Key Iran Nuclear Enrichment Site Of Natanz Shows No Sign Of Breach
The UN atomic watchdog reports no indication of increased radiation levels at Iran's main uranium-enrichment site, Natanz, after Israel's strikes.

The United Nations atomic watchdog said there’s no indication of increased radiation levels at Iran’s main uranium-enrichment site, an early sign that Israel’s strikes haven’t penetrated the containment layers protecting the Islamic Republic’s nuclear stockpile.
Iranian authorities told the International Atomic Energy Agency they haven’t observed higher radiation doses at the Natanz facility, located about 300 kilometers (186 miles) south of Tehran. No radiological or chemical contamination has spread beyond the site, according to the Atomic Energy Organization of Iran, cited by the Tasmin news agency.
Israel hasn’t carried out raids against Iran’s Bushehr nuclear power plant on the shore of the Persian Gulf, the authorities said. Neither Iran’s heavily-protected enrichment site at Fordow, 200 kilometers south of Tehran, or its uranium-conversion facility, 400 kilometers south of the capital, were hit, IAEA Director General Rafael Mariano Grossi said in a statement.
Israel’s Prime Minister Benjamin Netanyahu has said the attacks “will continue for as many days as it takes to remove this threat.”
Only the strongest conventional munitions are capable of penetrating Iran’s enrichment sites.
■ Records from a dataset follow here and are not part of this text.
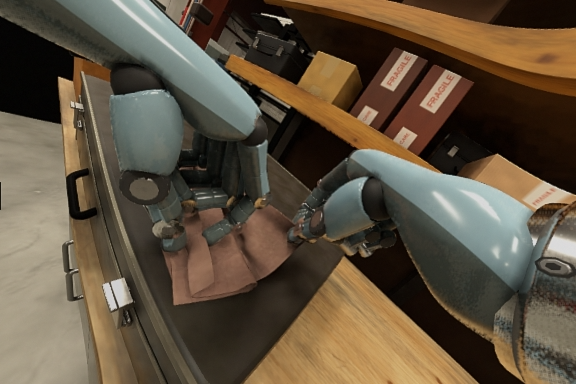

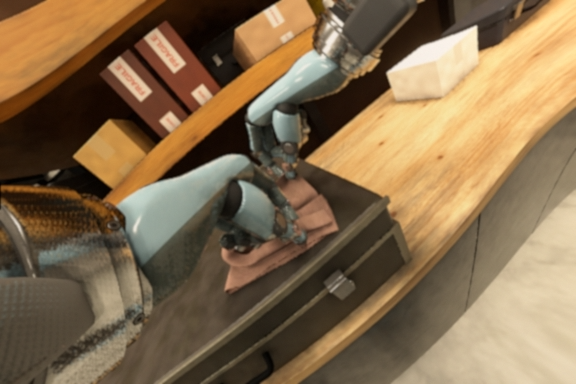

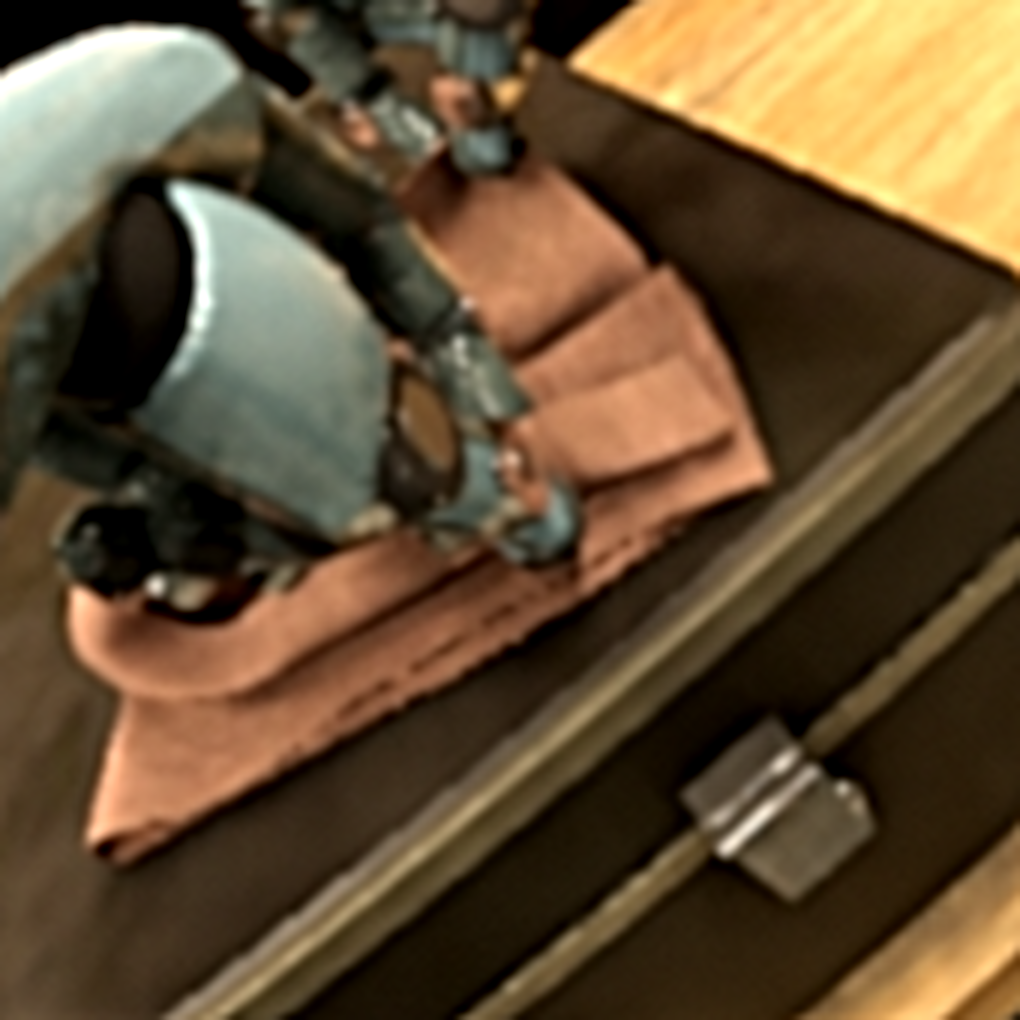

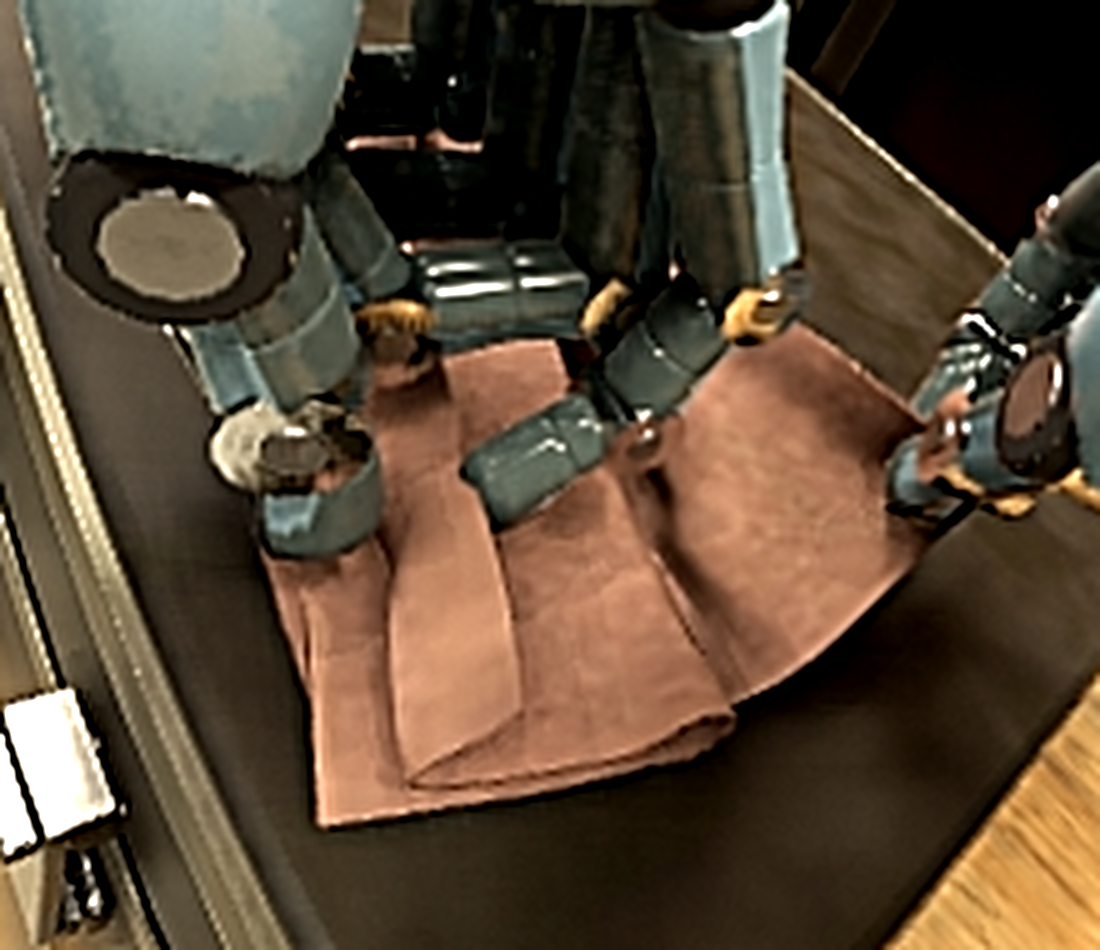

The Natanz facility was built more than 40 meters (131 feet) underground and is protected by a steel and concrete shell, which researchers estimate to be some 8 meters thick. Similarly in Fordow, the enrichment hall is built into the side of a mountain. After a recent visit, Grossi estimated the hall is a half kilometer below the surface.
Addressing the agency’s board of governors in Vienna, which convened this week to discuss Iran’s nuclear work, Grossi said he’s “deeply concerned” by Israel’s military action. The attack breaches international legal norms, Grossi said, urging “maximum restraint” by both countries.

“Nuclear facilities must never be attacked, regardless of the context or circumstances, as it could harm both people and the environment,” Grossi told the IAEA’s board of governors on Friday, in his first detailed assessment of the attacks. “Such attacks have serious implications for nuclear safety, security and safeguards, as well as regional and international peace and security.”
There are still plentiful above-ground targets including power lines, transformers, labs and testing facilities. Choking off the flow of electricity is likely to have already forced Iran to begin the procedure of bringing centrifuges to a halt — that process to stop the machines, which spin at supersonic speeds to separate uranium isotopes, can take days.
The IAEA said in a statement that its inspectors are still in the country, and it’s in touch with Iranian authorities about potential radiation releases. Iran warned the agency in a May 22 diplomatic note that it would take “special measures” to protect its stockpile of nuclear material in the event of an Israeli strike.
Last year, the agency conducted more than 400 inspections in Iran, keeping track of the Islamic Republic’s uranium stockpile to gram levels.